The sanctions specify restrictions on import and export of crude oil, petroleum and petrochemical products into or out of Iran. They also limit the investments in providing goods or services to support Iran’s development of petroleum resources.
OVL reportedly hired a specialist lobbying firm in the US to present its case to American lawmakers on issues related to its oil and gas operations in India and its future focus on the US oil and gas market.
However, the Group continues its business links with Iran, which includes crude sourcing by Mangalore Refinery & Petrochemicals Ltd and exploration interests by OVL. To avoid US and EU sanctions, the Government has been looking at floating a separate company to develop an oil and gas block in Iran. However, officials remained non-committal and played this down, as Prime Minister Manmohan Singh is set to visit the US later this month.

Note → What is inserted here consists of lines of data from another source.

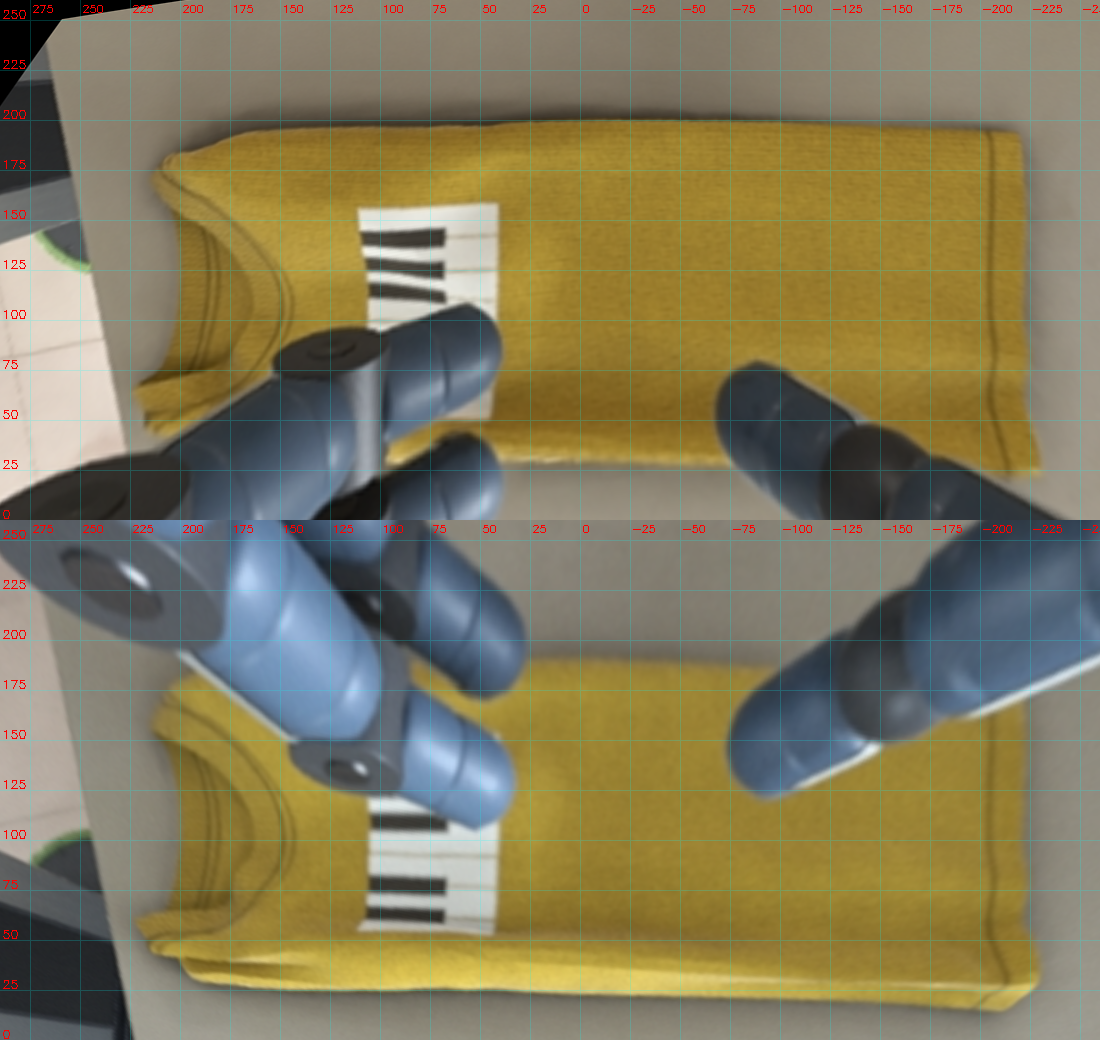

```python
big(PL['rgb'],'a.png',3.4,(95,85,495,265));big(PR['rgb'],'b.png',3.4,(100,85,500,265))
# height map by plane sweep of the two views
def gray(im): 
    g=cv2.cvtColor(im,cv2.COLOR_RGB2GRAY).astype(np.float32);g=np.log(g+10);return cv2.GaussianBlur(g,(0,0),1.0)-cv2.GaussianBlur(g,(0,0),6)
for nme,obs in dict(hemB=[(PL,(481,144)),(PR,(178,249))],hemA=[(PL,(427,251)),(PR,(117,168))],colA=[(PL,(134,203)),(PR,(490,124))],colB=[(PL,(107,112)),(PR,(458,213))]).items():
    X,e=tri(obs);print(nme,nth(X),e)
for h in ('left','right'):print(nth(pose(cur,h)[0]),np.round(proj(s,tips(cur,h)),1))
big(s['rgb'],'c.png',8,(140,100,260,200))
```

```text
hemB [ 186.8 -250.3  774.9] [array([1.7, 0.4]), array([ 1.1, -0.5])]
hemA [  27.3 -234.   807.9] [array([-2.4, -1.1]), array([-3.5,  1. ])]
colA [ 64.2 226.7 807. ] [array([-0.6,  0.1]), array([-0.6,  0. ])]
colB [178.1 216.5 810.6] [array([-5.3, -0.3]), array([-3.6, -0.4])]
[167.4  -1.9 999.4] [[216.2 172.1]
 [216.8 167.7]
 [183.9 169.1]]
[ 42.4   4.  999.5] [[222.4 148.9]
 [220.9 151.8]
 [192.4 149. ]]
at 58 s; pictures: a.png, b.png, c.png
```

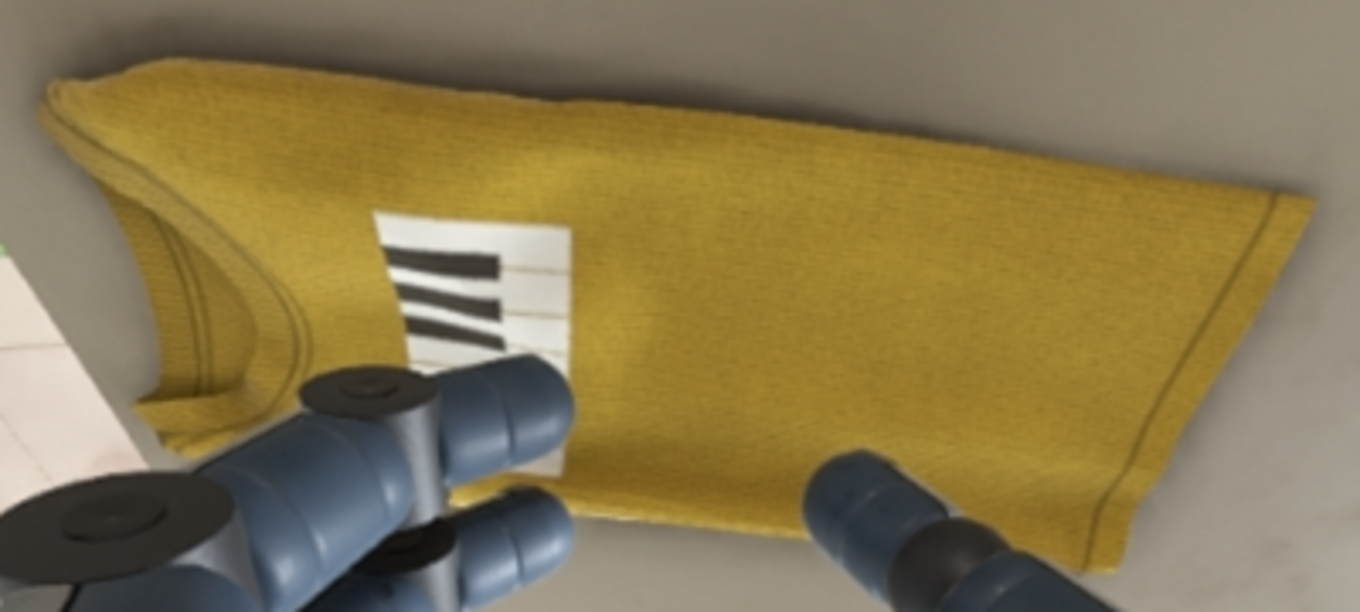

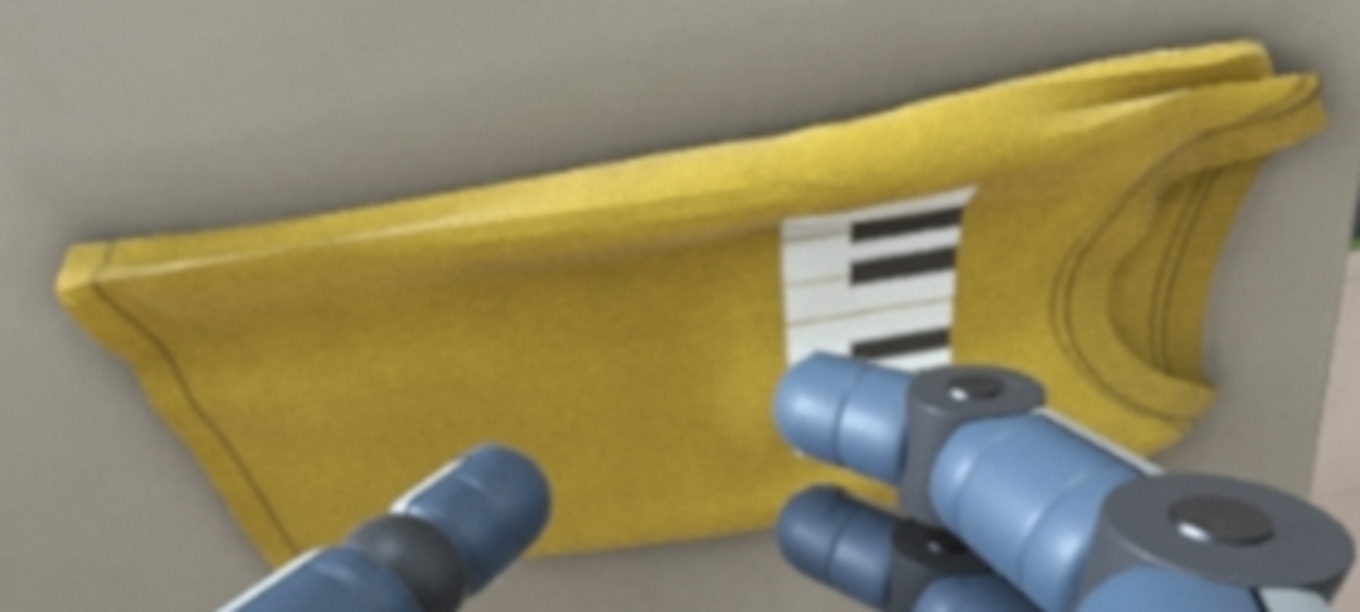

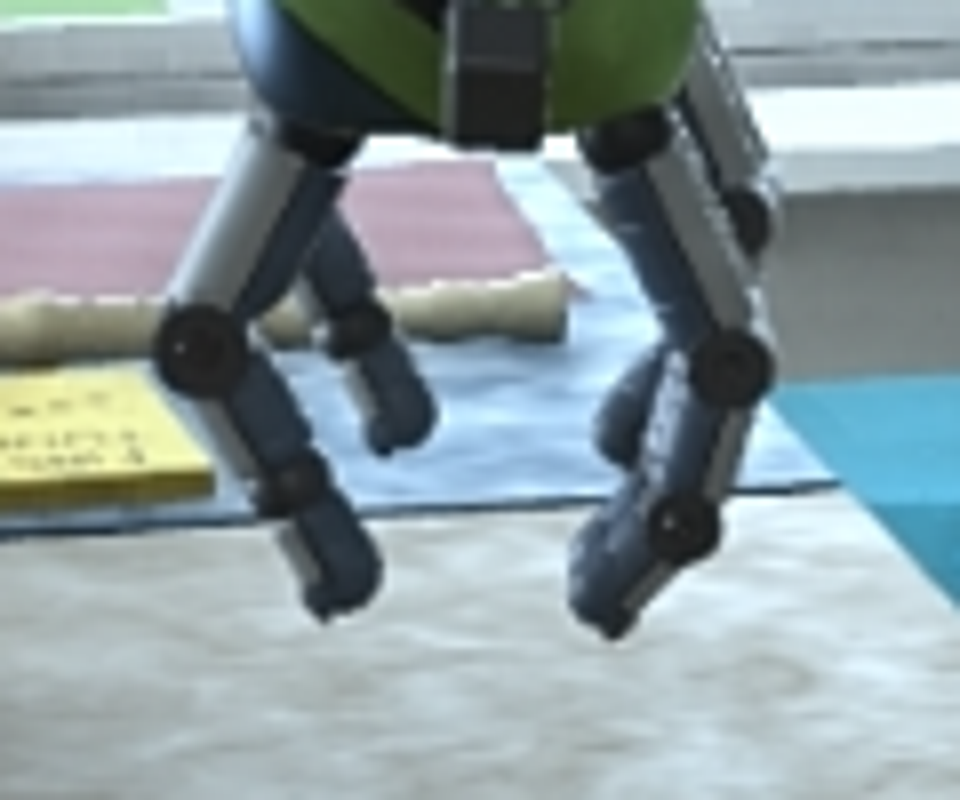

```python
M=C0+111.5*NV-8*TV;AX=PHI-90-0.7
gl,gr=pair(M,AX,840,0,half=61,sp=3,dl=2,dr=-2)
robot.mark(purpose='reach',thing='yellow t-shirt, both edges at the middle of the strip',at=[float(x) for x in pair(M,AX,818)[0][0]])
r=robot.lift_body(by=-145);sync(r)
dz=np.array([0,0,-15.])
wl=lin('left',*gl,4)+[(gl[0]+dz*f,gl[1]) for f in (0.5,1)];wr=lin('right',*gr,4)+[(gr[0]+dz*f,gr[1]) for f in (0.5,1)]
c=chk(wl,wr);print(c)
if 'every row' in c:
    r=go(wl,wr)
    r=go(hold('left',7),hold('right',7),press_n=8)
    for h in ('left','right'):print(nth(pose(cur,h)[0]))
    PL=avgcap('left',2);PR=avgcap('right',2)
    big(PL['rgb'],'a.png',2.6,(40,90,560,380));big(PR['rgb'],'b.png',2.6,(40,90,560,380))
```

Iran has been a major crude oil supplier to India. But, following the sanctions, it lost its position as second-largest supplier to countries such as Iraq and Venezuela. According to the reports, the new regime in Iran has communicated that it would like Indian refineries to re-negotiate Euro payments for crude oil purchases.
Iran has also indicated that OVL will not be given a special dispensation after its huge gas find in Iran. OVL is keen to develop the Farzad-B gas find in the Farsi offshore block in Iran. The field is estimated to hold in-place reserves of up to 21.68 trillion cubic feet (tcf), of which 12.8 tcf of gas and 212 million barrels of condensate may be recoverable.
The previous regime of Iran seemed inclined to offer the block under a production sharing agreement (PSA), a deviation from its existing exploration regime. However, the new regime has reportedly indicated that this is not possible.
While globally most countries offer PSA, a few follow the service contract route. In the latter, payments are made in accordance with the service rendered. However, the company rendering such services is not entitled to any share in oil/gas. In a PSA, the company concerned takes calculated risk in investing in an upstream venture and is entitled to a share of the resulting oil/gas production.